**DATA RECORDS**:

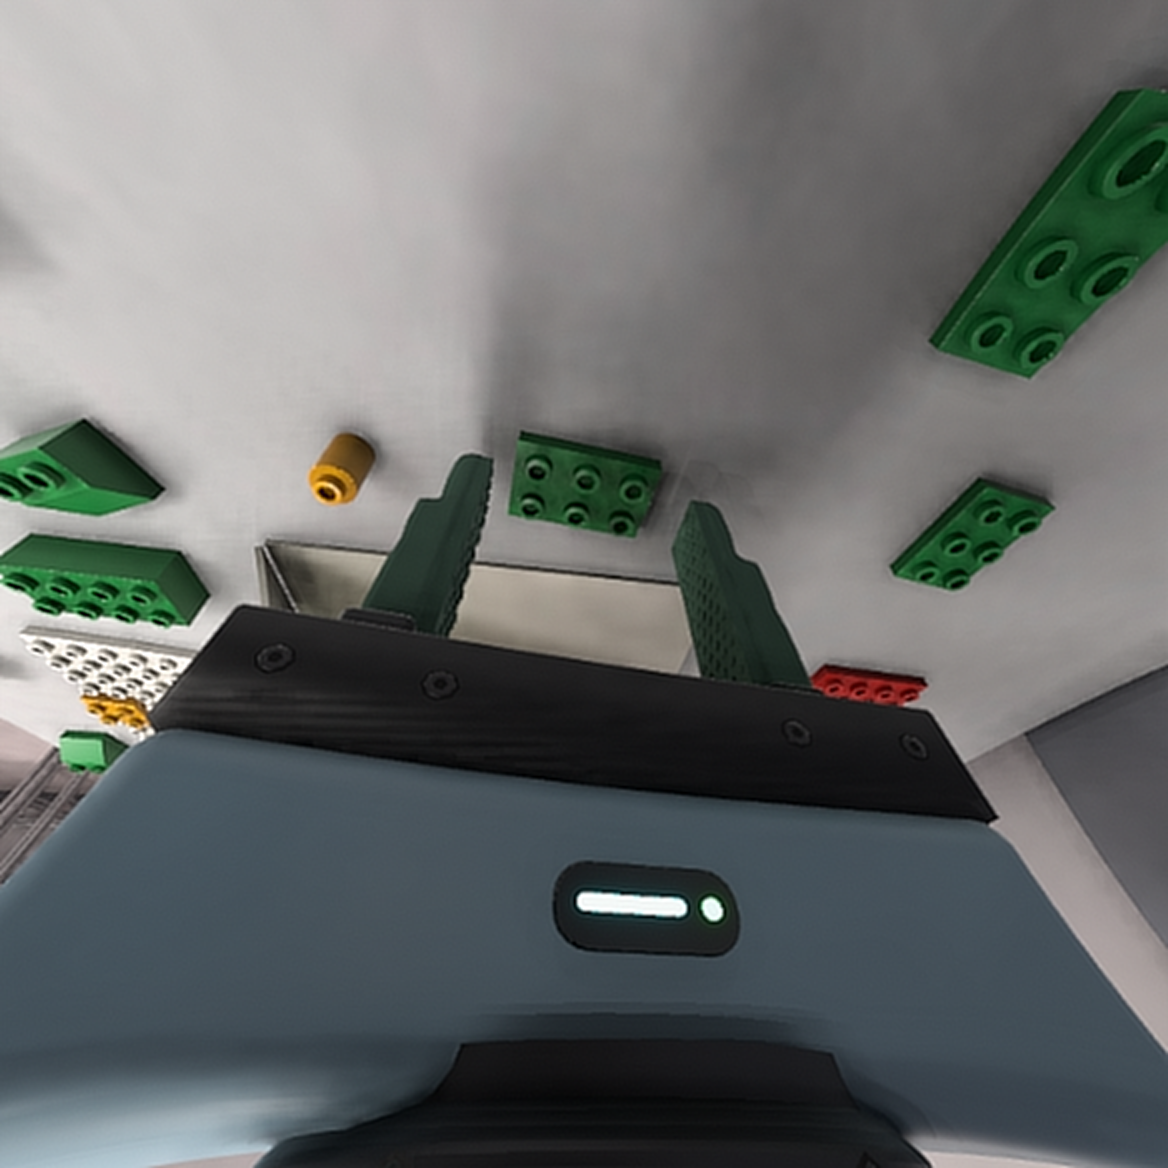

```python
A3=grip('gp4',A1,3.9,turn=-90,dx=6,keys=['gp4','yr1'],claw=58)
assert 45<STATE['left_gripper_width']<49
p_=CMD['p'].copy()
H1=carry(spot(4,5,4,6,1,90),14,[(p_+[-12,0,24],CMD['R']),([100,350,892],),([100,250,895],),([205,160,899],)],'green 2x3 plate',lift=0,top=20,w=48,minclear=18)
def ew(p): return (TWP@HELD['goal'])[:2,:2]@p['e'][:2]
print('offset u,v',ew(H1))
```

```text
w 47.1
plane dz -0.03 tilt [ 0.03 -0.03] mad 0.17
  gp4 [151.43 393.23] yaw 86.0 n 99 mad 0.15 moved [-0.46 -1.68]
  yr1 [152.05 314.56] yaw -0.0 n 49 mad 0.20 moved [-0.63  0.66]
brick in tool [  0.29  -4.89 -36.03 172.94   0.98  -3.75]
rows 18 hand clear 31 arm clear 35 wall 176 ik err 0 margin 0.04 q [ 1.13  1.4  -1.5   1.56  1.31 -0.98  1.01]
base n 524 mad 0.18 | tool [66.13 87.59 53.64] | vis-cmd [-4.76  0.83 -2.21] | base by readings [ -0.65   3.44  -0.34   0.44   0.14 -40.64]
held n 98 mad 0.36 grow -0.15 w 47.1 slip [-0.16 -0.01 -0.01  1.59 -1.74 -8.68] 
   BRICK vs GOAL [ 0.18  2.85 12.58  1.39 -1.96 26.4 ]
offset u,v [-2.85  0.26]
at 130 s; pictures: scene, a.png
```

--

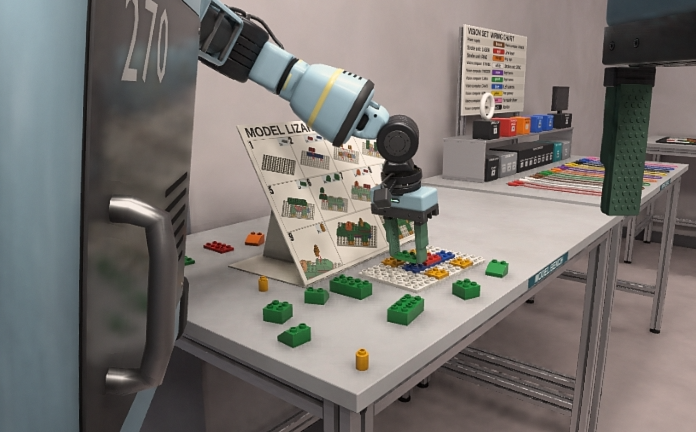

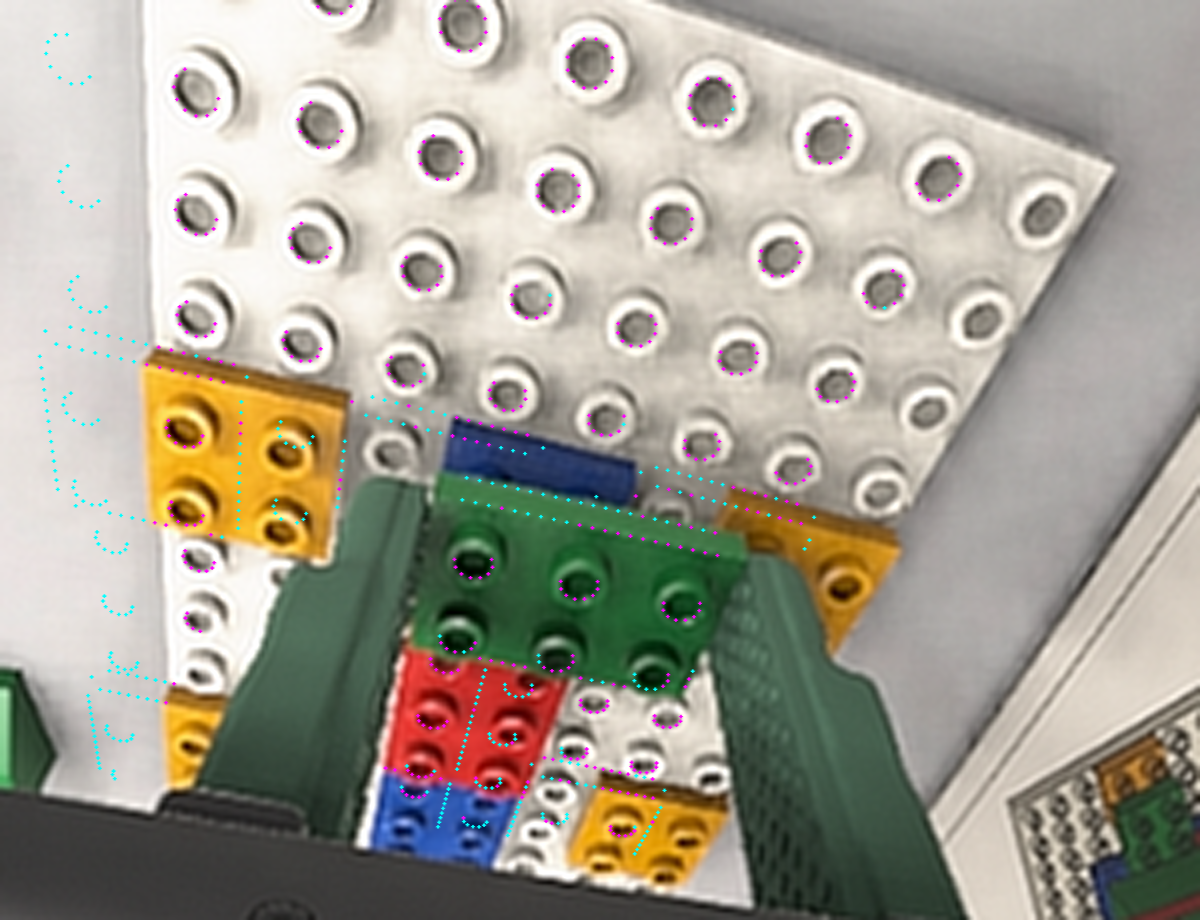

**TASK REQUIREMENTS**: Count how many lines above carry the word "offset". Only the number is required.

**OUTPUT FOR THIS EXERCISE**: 2